Reproducibility Meets Computational Complexity
COM2 Level 1
SR@LT19 and via zoom (Hybrid)
Abstract:
Randomized algorithms play a central role in modern computing. For many computational tasks, there are randomized algorithms that are simple and more efficient than their deterministic counterparts. Moreover, for several application areas including computations over massive data sets, distributed computing, and cryptography, randomization is a necessity. Despite their wide applicability, a serious drawback of randomized computations, as opposed to the deterministic ones, is their {\em lack of reproducibility}: two different runs of the same randomized algorithm can produce two different valid outputs.

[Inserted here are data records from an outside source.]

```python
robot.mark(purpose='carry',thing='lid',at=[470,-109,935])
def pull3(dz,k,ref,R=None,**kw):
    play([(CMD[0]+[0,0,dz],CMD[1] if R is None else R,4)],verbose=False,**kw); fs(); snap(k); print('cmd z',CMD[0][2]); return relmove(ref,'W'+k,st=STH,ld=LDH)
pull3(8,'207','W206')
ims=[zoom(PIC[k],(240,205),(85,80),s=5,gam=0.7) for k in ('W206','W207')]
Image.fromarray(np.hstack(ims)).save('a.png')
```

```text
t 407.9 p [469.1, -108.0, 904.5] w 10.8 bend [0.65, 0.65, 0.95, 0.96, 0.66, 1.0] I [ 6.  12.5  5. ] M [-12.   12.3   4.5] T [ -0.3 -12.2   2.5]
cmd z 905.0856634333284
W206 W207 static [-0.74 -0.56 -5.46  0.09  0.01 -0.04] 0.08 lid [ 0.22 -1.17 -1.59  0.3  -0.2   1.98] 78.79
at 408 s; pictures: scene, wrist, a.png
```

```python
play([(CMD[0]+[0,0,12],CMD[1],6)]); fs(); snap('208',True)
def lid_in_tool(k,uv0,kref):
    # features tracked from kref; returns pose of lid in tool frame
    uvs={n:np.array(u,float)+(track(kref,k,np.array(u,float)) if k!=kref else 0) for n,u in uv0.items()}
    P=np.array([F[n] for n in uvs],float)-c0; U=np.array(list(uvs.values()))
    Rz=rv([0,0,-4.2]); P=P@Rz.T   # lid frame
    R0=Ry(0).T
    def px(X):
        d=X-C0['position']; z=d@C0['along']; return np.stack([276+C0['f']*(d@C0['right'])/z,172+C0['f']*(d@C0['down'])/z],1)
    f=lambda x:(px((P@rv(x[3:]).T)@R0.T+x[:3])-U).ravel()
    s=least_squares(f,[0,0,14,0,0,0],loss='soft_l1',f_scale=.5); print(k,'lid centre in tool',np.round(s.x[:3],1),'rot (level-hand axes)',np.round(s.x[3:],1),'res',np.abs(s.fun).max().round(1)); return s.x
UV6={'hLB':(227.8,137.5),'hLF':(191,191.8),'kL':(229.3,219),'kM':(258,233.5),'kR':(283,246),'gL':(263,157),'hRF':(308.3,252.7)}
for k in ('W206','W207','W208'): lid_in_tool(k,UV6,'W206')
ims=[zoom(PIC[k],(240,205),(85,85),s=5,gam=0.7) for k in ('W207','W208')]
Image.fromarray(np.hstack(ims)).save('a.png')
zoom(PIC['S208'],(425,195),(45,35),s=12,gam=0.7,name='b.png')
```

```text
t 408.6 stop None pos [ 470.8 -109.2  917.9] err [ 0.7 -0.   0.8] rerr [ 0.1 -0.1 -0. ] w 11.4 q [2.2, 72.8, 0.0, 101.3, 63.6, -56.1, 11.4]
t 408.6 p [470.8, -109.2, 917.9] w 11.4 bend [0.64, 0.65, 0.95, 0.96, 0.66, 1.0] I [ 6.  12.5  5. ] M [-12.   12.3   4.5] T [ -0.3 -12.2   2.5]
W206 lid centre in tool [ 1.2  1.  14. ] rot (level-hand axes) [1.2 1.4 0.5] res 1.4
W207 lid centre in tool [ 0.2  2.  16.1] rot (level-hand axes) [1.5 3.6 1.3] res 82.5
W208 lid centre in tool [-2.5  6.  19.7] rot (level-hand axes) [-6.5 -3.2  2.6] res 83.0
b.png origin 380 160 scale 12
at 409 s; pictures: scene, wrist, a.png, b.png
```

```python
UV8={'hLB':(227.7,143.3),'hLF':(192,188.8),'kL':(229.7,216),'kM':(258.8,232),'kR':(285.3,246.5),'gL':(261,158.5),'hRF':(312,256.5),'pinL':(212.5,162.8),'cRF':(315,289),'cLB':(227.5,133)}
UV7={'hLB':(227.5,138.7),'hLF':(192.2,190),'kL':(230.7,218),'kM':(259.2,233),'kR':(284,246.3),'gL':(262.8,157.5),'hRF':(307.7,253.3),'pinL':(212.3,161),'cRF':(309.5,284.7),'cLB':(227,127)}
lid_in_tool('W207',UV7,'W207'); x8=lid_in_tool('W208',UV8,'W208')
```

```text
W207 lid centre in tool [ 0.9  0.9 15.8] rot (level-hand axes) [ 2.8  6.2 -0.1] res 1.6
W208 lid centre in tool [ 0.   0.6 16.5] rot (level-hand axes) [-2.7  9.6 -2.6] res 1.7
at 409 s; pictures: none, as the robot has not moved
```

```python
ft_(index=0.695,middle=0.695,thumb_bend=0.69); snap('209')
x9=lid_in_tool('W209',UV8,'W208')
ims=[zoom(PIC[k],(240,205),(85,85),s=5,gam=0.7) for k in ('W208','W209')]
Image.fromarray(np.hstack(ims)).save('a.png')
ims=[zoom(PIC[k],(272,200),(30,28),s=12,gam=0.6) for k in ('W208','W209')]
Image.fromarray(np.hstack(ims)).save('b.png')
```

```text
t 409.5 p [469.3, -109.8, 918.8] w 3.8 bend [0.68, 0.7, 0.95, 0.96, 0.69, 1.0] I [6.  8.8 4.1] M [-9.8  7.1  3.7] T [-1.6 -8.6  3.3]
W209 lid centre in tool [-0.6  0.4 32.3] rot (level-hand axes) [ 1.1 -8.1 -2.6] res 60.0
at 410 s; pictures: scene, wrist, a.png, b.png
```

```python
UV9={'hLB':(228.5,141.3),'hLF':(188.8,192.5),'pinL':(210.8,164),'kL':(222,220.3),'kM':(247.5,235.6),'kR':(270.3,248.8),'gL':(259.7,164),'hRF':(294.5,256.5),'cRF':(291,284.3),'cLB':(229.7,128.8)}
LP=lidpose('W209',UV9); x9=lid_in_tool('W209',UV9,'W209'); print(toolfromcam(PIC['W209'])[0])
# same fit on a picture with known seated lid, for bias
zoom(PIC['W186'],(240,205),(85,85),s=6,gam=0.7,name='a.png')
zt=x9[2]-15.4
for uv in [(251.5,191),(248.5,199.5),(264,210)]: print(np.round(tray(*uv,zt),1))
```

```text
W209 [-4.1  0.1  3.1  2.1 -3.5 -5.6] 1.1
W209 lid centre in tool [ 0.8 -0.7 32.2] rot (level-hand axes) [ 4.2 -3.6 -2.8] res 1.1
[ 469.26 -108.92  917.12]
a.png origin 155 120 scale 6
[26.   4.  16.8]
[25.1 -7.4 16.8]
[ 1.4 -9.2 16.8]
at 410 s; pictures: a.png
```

Thus a significant question is: can we design randomized algorithms for important computational tasks that are also reproducible?
In this talk, I will introduce {\em pseudo-determinism}, a notion that formalizes reproducibility in randomized algorithms, and show how the task of designing pseudo-deterministic algorithms is fundamentally related to certain well-investigated issues in computational complexity theory. This is joint work with Peter Dixon, Aduri Pavan, and Jason Vander Woude.
Biodata:
Vinodchandran Variyam is a Professor in the School of Computing, University of Nebraska-Lincoln. Prof. Variyam is broadly interested in computer science topics wherever there is a fundamental efficiency concern. Concretely, his research spans multiple areas of core computer science topics including computational complexity theory, machine learning, and large data management. His contributions to complexity theory have played a significant role in advancing the state-of-the-art in several topics including derandomization, circuit complexity, space-limited computations, and Kolmogorov complexity.